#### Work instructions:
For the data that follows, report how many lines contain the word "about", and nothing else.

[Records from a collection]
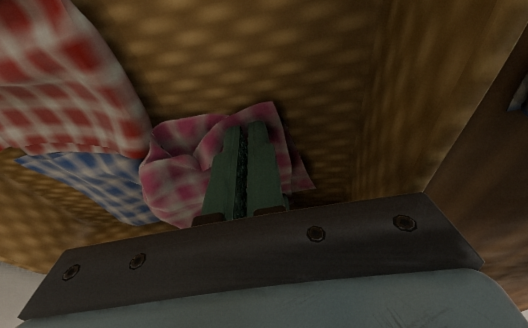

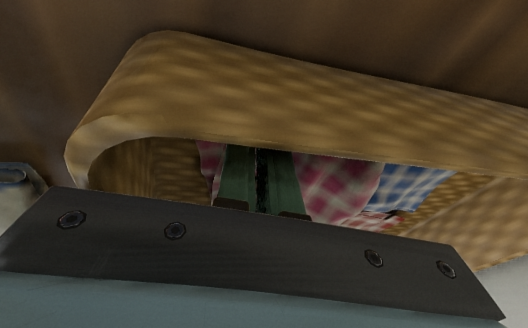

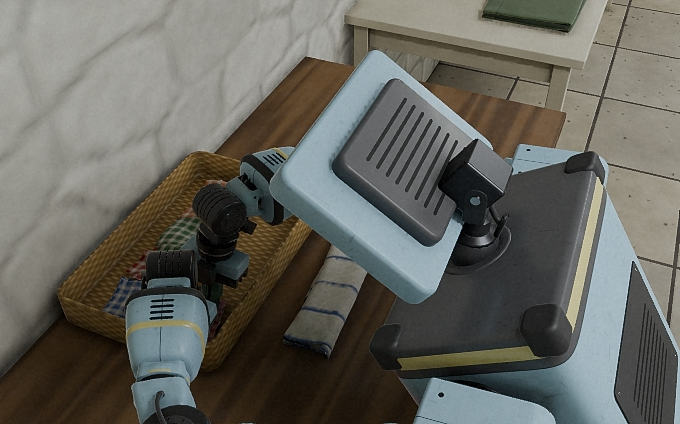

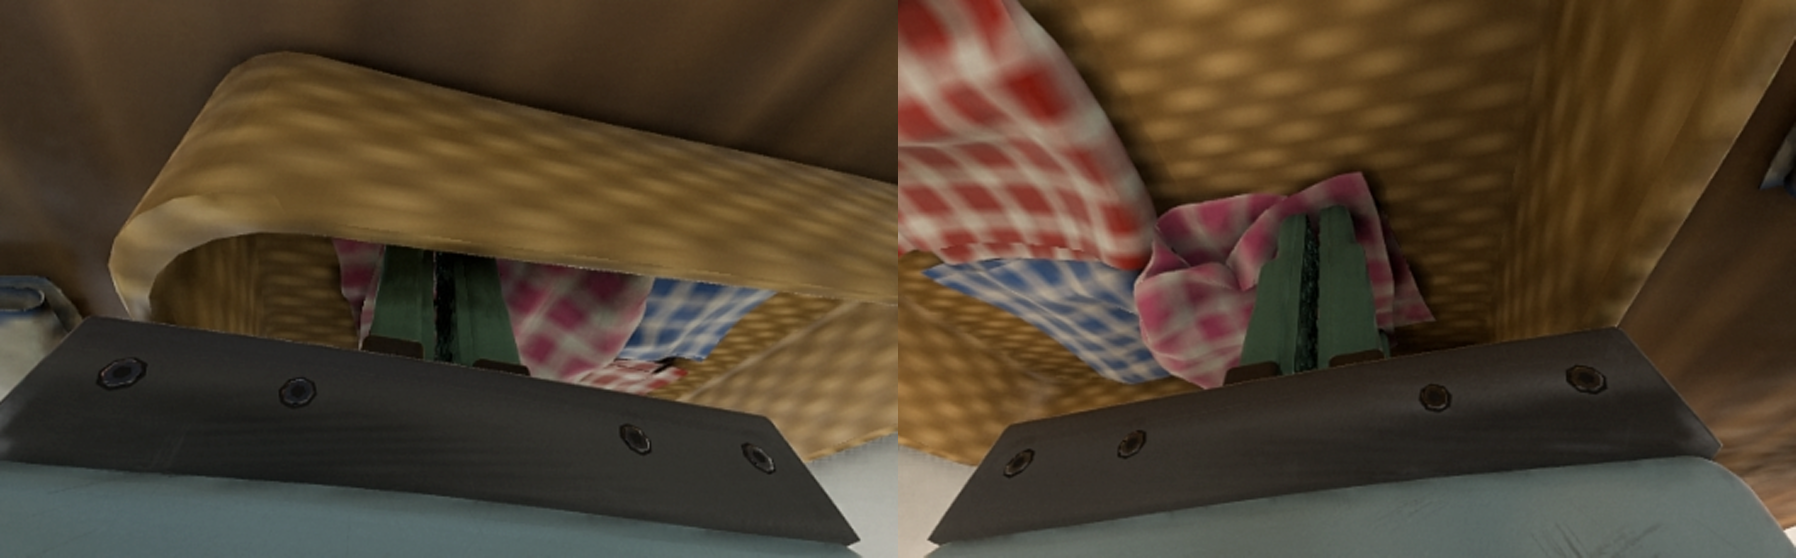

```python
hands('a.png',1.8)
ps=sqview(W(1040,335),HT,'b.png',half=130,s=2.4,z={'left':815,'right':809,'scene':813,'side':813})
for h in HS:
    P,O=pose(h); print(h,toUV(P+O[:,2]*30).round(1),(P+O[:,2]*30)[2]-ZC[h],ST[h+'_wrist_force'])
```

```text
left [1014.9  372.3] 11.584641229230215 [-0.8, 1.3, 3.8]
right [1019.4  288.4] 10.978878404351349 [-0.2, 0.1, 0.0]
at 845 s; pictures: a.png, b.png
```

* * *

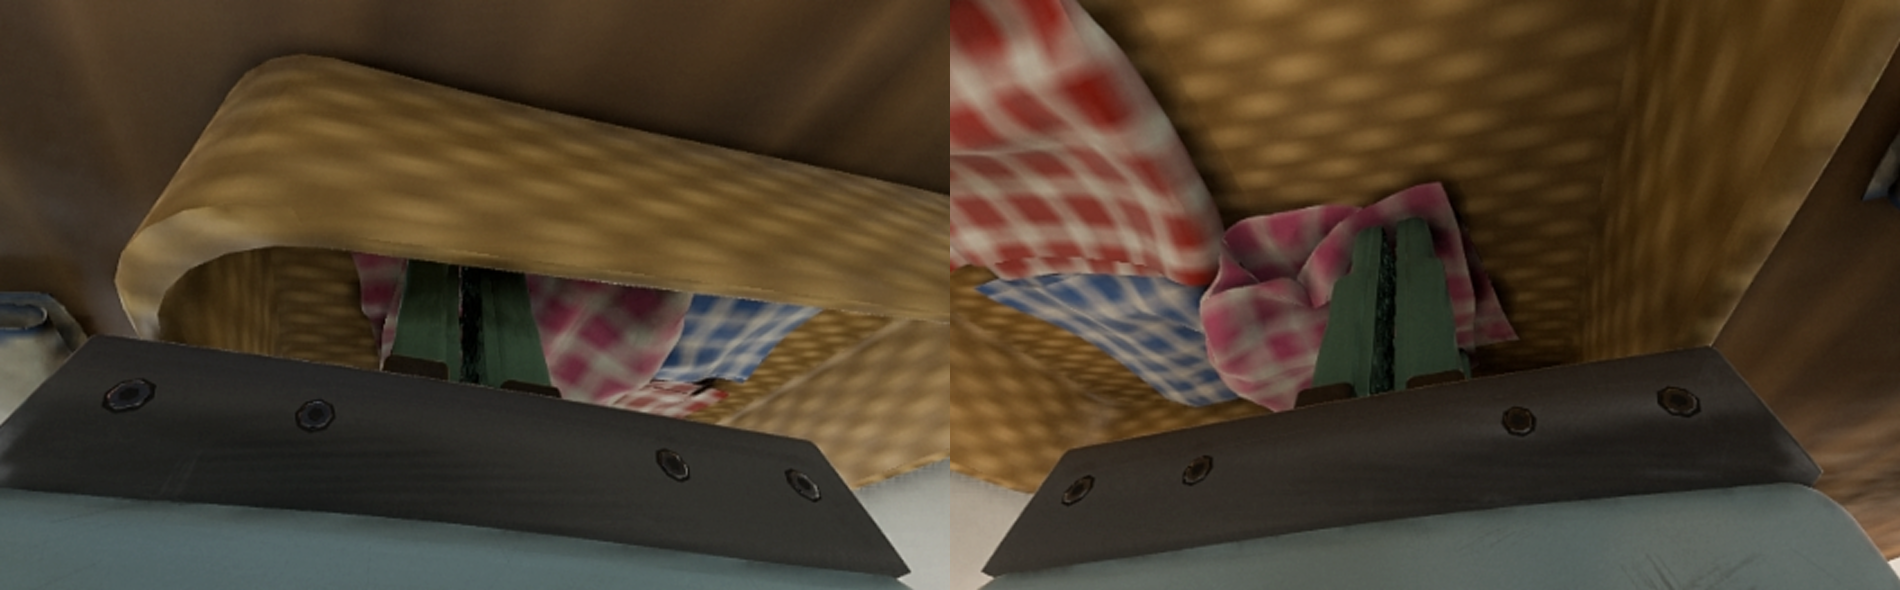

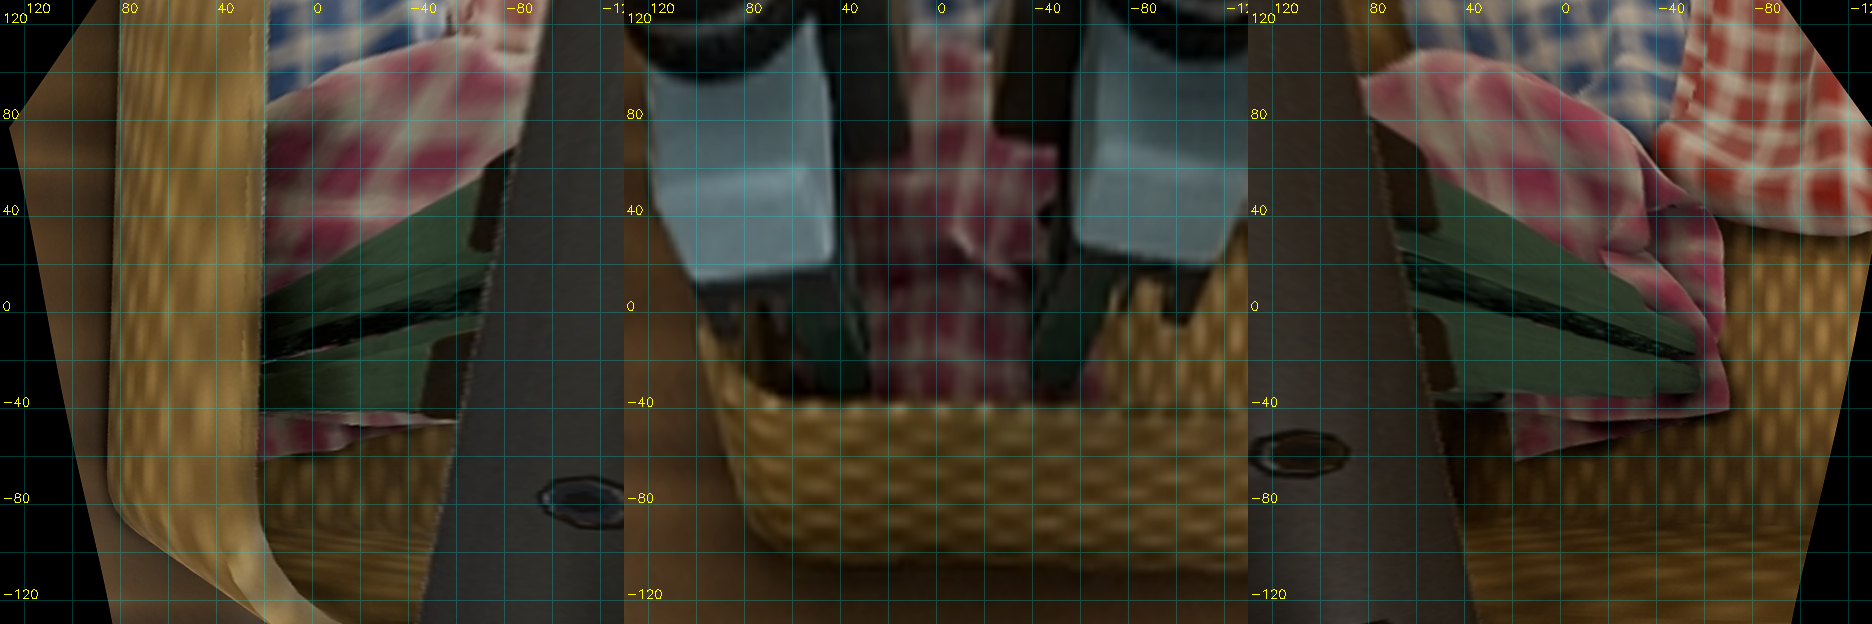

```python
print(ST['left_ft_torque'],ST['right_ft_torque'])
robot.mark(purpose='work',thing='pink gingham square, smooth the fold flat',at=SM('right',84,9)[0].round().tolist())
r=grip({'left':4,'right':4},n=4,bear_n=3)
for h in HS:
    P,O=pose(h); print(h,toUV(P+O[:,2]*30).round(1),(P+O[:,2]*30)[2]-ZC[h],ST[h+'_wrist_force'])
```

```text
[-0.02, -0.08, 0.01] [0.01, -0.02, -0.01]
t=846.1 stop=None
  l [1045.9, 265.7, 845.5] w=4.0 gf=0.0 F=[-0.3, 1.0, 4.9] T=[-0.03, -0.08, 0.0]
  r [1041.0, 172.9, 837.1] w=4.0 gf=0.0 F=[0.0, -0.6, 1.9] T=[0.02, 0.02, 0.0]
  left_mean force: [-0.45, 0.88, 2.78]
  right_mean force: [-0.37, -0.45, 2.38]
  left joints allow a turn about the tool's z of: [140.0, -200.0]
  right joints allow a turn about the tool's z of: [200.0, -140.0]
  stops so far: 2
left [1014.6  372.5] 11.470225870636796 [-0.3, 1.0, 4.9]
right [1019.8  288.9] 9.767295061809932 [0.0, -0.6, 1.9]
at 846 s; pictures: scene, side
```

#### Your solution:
2